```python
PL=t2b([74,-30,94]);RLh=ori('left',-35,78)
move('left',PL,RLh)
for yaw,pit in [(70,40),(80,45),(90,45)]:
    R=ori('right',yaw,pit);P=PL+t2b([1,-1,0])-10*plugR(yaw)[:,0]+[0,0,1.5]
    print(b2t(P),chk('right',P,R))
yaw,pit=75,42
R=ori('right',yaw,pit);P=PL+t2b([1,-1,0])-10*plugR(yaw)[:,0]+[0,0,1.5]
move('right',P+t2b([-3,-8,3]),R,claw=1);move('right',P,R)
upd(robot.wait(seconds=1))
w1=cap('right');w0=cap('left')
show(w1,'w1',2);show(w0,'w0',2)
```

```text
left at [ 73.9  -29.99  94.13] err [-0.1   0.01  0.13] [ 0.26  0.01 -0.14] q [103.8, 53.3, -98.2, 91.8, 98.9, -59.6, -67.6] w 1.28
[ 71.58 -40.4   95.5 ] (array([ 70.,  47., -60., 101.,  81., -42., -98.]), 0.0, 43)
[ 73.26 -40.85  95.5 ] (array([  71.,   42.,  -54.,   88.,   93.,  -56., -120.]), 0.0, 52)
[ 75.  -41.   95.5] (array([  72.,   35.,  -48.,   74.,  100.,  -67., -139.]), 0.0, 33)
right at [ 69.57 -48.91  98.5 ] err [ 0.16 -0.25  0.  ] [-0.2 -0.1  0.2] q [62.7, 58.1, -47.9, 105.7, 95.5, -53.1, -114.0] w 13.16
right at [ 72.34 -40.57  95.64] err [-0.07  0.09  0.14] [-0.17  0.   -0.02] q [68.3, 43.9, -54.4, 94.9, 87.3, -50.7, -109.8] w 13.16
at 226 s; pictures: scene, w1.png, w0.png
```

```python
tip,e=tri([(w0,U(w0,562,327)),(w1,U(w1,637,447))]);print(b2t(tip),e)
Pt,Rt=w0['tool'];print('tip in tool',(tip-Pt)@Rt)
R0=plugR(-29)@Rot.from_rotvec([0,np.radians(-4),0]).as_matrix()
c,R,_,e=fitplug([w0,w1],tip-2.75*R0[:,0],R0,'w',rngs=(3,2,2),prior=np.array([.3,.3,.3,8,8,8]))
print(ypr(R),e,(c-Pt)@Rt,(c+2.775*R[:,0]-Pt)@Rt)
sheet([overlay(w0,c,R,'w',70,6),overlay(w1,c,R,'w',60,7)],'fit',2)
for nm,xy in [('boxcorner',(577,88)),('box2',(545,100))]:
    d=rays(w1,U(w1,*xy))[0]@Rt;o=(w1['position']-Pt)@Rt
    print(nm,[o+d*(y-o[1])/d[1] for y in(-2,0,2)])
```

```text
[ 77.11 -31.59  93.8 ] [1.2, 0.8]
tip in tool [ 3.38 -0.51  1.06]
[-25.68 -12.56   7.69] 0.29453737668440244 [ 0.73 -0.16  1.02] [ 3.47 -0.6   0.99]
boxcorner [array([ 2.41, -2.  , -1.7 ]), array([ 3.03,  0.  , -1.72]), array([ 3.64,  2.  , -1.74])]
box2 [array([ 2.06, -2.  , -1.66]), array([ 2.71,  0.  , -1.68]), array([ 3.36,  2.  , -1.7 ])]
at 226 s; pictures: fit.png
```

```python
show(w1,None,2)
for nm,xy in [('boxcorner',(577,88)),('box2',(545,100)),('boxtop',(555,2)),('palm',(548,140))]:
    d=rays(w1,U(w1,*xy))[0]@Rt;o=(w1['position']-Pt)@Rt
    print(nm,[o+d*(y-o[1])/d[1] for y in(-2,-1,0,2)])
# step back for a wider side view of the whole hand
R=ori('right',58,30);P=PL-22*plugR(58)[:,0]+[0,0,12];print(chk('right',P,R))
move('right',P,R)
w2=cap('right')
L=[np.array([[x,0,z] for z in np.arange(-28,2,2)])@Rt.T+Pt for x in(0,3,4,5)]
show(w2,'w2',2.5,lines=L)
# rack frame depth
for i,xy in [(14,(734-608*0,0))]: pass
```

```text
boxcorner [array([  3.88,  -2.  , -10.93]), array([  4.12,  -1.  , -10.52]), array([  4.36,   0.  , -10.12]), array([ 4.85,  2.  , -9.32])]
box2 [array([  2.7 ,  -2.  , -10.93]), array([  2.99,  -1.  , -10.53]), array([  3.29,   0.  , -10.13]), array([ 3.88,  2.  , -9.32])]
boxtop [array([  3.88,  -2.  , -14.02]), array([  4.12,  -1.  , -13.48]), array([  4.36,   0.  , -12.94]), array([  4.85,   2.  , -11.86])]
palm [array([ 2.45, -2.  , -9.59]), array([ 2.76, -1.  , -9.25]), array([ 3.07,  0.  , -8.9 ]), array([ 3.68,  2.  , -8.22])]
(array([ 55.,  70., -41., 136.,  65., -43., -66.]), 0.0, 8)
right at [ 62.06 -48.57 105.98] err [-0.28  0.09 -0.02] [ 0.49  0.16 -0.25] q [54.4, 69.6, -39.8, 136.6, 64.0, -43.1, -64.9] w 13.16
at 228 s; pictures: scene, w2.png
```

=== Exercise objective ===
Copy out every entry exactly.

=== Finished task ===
```python
PL=t2b([74,-30,94]);RLh=ori('left',-35,78)
move('left',PL,RLh)
for yaw,pit in [(70,40),(80,45),(90,45)]:
    R=ori('right',yaw,pit);P=PL+t2b([1,-1,0])-10*plugR(yaw)[:,0]+[0,0,1.5]
    print(b2t(P),chk('right',P,R))
yaw,pit=75,42
R=ori('right',yaw,pit);P=PL+t2b([1,-1,0])-10*plugR(yaw)[:,0]+[0,0,1.5]
move('right',P+t2b([-3,-8,3]),R,claw=1);move('right',P,R)
upd(robot.wait(seconds=1))
w1=cap('right');w0=cap('left')
show(w1,'w1',2);show(w0,'w0',2)
```

```text
left at [ 73.9  -29.99  94.13] err [-0.1   0.01  0.13] [ 0.26  0.01 -0.14] q [103.8, 53.3, -98.2, 91.8, 98.9, -59.6, -67.6] w 1.28
[ 71.58 -40.4   95.5 ] (array([ 70.,  47., -60., 101.,  81., -42., -98.]), 0.0, 43)
[ 73.26 -40.85  95.5 ] (array([  71.,   42.,  -54.,   88.,   93.,  -56., -120.]), 0.0, 52)
[ 75.  -41.   95.5] (array([  72.,   35.,  -48.,   74.,  100.,  -67., -139.]), 0.0, 33)
right at [ 69.57 -48.91  98.5 ] err [ 0.16 -0.25  0.  ] [-0.2 -0.1  0.2] q [62.7, 58.1, -47.9, 105.7, 95.5, -53.1, -114.0] w 13.16
right at [ 72.34 -40.57  95.64] err [-0.07  0.09  0.14] [-0.17  0.   -0.02] q [68.3, 43.9, -54.4, 94.9, 87.3, -50.7, -109.8] w 13.16
at 226 s; pictures: scene, w1.png, w0.png
```

```python
tip,e=tri([(w0,U(w0,562,327)),(w1,U(w1,637,447))]);print(b2t(tip),e)
Pt,Rt=w0['tool'];print('tip in tool',(tip-Pt)@Rt)
R0=plugR(-29)@Rot.from_rotvec([0,np.radians(-4),0]).as_matrix()
c,R,_,e=fitplug([w0,w1],tip-2.75*R0[:,0],R0,'w',rngs=(3,2,2),prior=np.array([.3,.3,.3,8,8,8]))
print(ypr(R),e,(c-Pt)@Rt,(c+2.775*R[:,0]-Pt)@Rt)
sheet([overlay(w0,c,R,'w',70,6),overlay(w1,c,R,'w',60,7)],'fit',2)
for nm,xy in [('boxcorner',(577,88)),('box2',(545,100))]:
    d=rays(w1,U(w1,*xy))[0]@Rt;o=(w1['position']-Pt)@Rt
    print(nm,[o+d*(y-o[1])/d[1] for y in(-2,0,2)])
```

```text
[ 77.11 -31.59  93.8 ] [1.2, 0.8]
tip in tool [ 3.38 -0.51  1.06]
[-25.68 -12.56   7.69] 0.29453737668440244 [ 0.73 -0.16  1.02] [ 3.47 -0.6   0.99]
boxcorner [array([ 2.41, -2.  , -1.7 ]), array([ 3.03,  0.  , -1.72]), array([ 3.64,  2.  , -1.74])]
box2 [array([ 2.06, -2.  , -1.66]), array([ 2.71,  0.  , -1.68]), array([ 3.36,  2.  , -1.7 ])]
at 226 s; pictures: fit.png
```

```python
show(w1,None,2)
for nm,xy in [('boxcorner',(577,88)),('box2',(545,100)),('boxtop',(555,2)),('palm',(548,140))]:
    d=rays(w1,U(w1,*xy))[0]@Rt;o=(w1['position']-Pt)@Rt
    print(nm,[o+d*(y-o[1])/d[1] for y in(-2,-1,0,2)])
# step back for a wider side view of the whole hand
R=ori('right',58,30);P=PL-22*plugR(58)[:,0]+[0,0,12];print(chk('right',P,R))
move('right',P,R)
w2=cap('right')
L=[np.array([[x,0,z] for z in np.arange(-28,2,2)])@Rt.T+Pt for x in(0,3,4,5)]
show(w2,'w2',2.5,lines=L)
# rack frame depth
for i,xy in [(14,(734-608*0,0))]: pass
```

```text
boxcorner [array([  3.88,  -2.  , -10.93]), array([  4.12,  -1.  , -10.52]), array([  4.36,   0.  , -10.12]), array([ 4.85,  2.  , -9.32])]
box2 [array([  2.7 ,  -2.  , -10.93]), array([  2.99,  -1.  , -10.53]), array([  3.29,   0.  , -10.13]), array([ 3.88,  2.  , -9.32])]
boxtop [array([  3.88,  -2.  , -14.02]), array([  4.12,  -1.  , -13.48]), array([  4.36,   0.  , -12.94]), array([  4.85,   2.  , -11.86])]
palm [array([ 2.45, -2.  , -9.59]), array([ 2.76, -1.  , -9.25]), array([ 3.07,  0.  , -8.9 ]), array([ 3.68,  2.  , -8.22])]
(array([ 55.,  70., -41., 136.,  65., -43., -66.]), 0.0, 8)
right at [ 62.06 -48.57 105.98] err [-0.28  0.09 -0.02] [ 0.49  0.16 -0.25] q [54.4, 69.6, -39.8, 136.6, 64.0, -43.1, -64.9] w 13.16
at 228 s; pictures: scene, w2.png
```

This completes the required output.